Quando os grandes da economia, como os Estados Unidos da América ou a China, investem nas eólicas, são evocados pelos outros as regras da OMC, em nome dos acordos da livre concorrência. Isto tem sido chamado ganância, a palavra é capital e está legislado. O suicídio colectivo está na lei e tem autores.
Consequências para a saúde
Quando no Verão, em Portugal e Espanha, se atingiram 45 graus Celsius e 40 no Reino Unido, aquilo a que assistíamos nos ecrãs da televisão era igual às imagens com que nas escolas assustavam com o inferno eterno as crianças que pecassem.
Afinal, o inferno chegou mais cedo e quem peca são “os importantes”. No último Verão, só numa semana, em Portugal e Espanha houve mil mortes devidas ao calor. Recorrendo mais uma vez às revisões científicas da revista Lancet de há um ano, “nos últimos 20 anos, a mortalidade relacionada com o calor nas pessoas com idade superior a 65 anos aumentou mais de 50%”. Em Novembro de 2022, várias revistas científicas, entre elas o New England Journal of Medicine, elencaram os riscos para a saúde. Desidratação, défice renal, problemas dermatológicos, mal-estar mental, complicações na gravidez, alergias, factor de risco ou mortalidade nas doenças cardiovasculares e pulmonares. E o 6.º relatório da Organização Mundial da Saúde, de 2021, com um largo painel de especialistas, publica detalhadamente as causas e os efeitos.
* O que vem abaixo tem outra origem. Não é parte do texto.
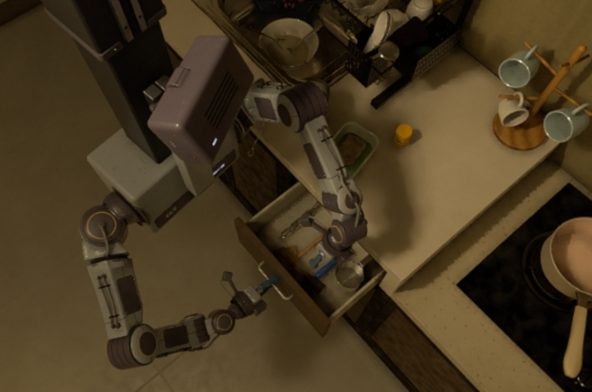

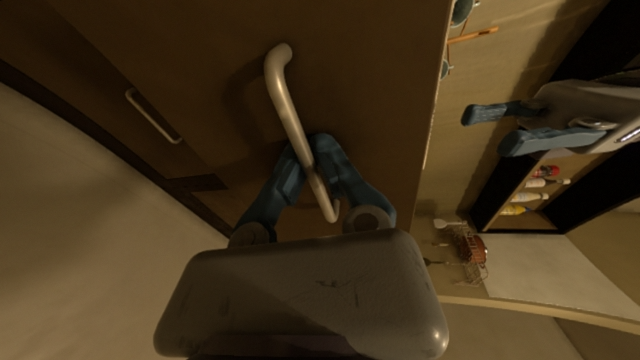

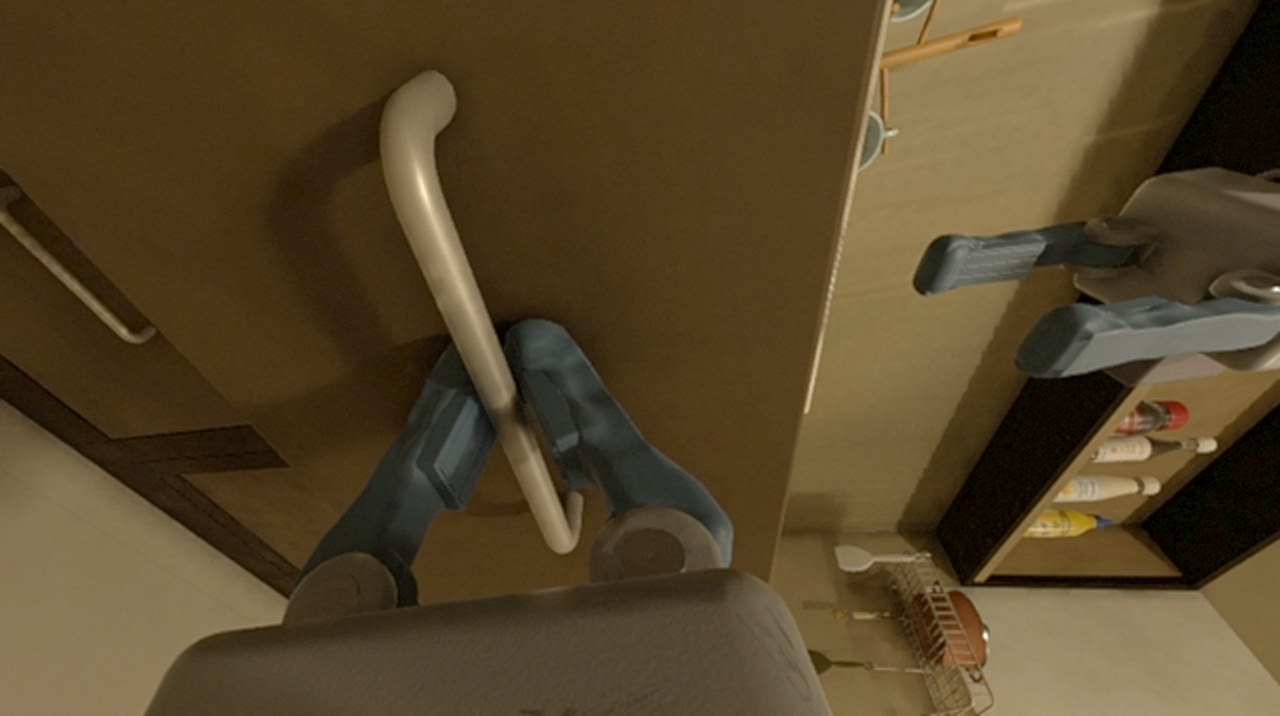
Entretanto, com o calor, os glaciares fundem-se, a água avançou pelo Norte do Paquistão e, naquilo que foram cidades, parecia um mar bravo. E não havia Arca de Noé… Por isso, o antigo ministro do Ambiente e conselheiro do primeiro-ministro entre 2018 e 2022 Malik Amin Aslam culpou os países poluentes pelas inundações e disse que “será necessário talvez um Tribunal Climático Internacional”. Com grande pressão, para além das boas intenções, as “perdas e danos”, os desgastes irreversíveis, serão compensados por uma espécie de multa decidida na Cimeira do Egipto de 2022. Mas reflorestar ou pagar cota para poluir é apenas uma espécie de bula. Entreter os jovens e os adultos com os cuidados na separação dos lixos e acabar com as palhinhas de plástico é uma boa acção…
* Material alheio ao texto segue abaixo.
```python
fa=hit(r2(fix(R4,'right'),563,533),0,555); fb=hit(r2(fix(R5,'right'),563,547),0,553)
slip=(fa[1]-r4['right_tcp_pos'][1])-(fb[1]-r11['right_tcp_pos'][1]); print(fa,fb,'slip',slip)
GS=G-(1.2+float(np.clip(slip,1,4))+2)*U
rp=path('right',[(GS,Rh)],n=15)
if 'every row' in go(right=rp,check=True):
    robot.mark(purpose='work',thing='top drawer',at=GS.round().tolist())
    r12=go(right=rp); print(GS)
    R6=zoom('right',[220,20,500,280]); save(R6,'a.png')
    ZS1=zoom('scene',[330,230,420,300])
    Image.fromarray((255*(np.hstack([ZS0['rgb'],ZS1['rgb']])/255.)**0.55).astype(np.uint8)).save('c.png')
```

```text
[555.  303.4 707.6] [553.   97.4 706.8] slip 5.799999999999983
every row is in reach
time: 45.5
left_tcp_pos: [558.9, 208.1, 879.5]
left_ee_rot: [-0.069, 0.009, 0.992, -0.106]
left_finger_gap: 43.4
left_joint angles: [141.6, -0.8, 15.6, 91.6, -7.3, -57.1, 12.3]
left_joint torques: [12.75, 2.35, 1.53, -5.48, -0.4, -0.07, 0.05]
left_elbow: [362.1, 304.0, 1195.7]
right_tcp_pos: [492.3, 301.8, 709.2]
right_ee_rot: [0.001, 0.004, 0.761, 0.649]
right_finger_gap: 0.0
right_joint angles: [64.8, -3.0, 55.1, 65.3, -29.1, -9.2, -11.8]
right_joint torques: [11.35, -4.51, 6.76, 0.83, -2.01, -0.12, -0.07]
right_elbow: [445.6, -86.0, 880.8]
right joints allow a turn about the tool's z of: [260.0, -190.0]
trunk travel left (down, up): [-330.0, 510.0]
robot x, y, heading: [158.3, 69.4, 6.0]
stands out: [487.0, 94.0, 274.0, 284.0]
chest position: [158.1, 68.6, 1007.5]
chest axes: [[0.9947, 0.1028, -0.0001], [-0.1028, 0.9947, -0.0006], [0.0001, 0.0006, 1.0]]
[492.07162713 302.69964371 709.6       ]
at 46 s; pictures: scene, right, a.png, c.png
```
Paralelamente, é possível ver no YouTube grandes investigadores, com nome e instituição memorável, a dizer que tudo isto são criações científicas a apelar à intervenção dos Estados, que variações climáticas sempre houve ao longo dos tempos. São pagos por think tanks, grupos de investigadores ao serviço das "big oil”. Têm nomes e têm sido publicados nos EUA (estima-se em 500 milhões de dólares por ano, segundo o climatologista Manfred E. Mann).
Perante isto, é bom que os jovens se inquietem. Se não forem eles, quem será? Houve um salto geracional e é em unidade que se tornaram “ocupas”. Um novo salto é necessário para perceberem e localizarem bem as origens, os autores do inferno e do dilúvio e que passem a incomodar a sério os “senhores barqueiros” que nos estão a cobrar a portagem para o nosso próprio suicídio.»